Hypermethylated SHOX2 in circulating cell-free DNA post renal cell carcinoma surgery as TNM-independent biomarker for recurrence risk

Affiliations

Hypermethylated SHOX2 in circulating cell-free DNA post renal cell carcinoma surgery as TNM-independent biomarker for recurrence risk

Thomas Büttner et al. Am J Transl Res. .

Abstract

Introduction: Adjuvant immune checkpoint inhibitor trials in renal cell carcinoma (RCC) call for improved recurrence risk stratification. Due to limitations of circulating tumor DNA (ctDNA) use in RCC, the use of hypermethylated SHOX2 gene (mSHOX2) in circulating cell-free DNA is explored as a surrogate marker for identifying high-risk patients after RCC surgery.

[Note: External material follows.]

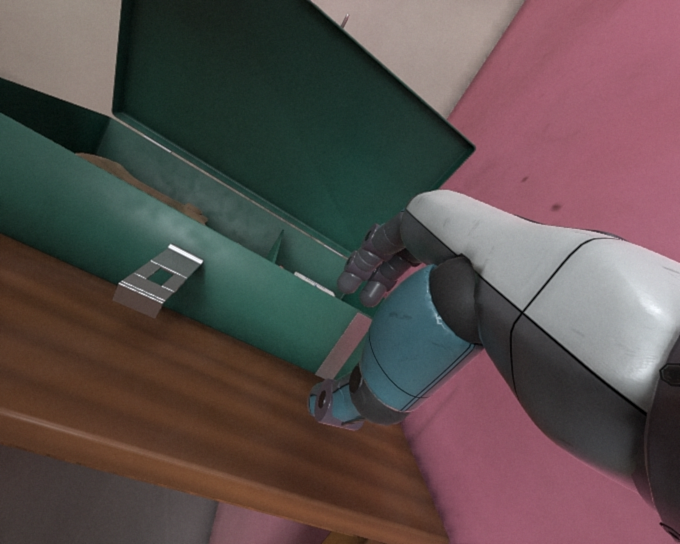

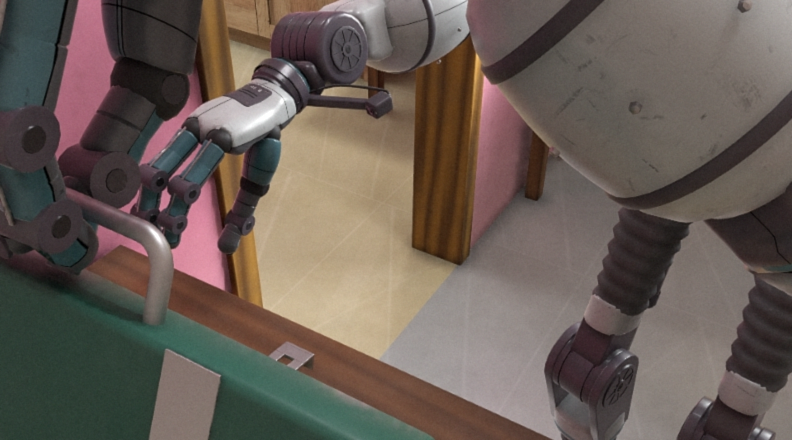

Methods: Liquid biopsies were collected post-surgery from 45 RCC patients (mean duration 4.3 days). Real-time polymerase chain reaction was used to analyze SHOX2 methylation in circulating cell-free DNA. Patients were categorized as mSHOX2 positive or negative by cut-off. Metastasis-free survival (MFS), cancer-specific survival (CSS), and overall survival (OS) were assessed using Cox regression and Log-rank analyses (median follow-up time: 60 months).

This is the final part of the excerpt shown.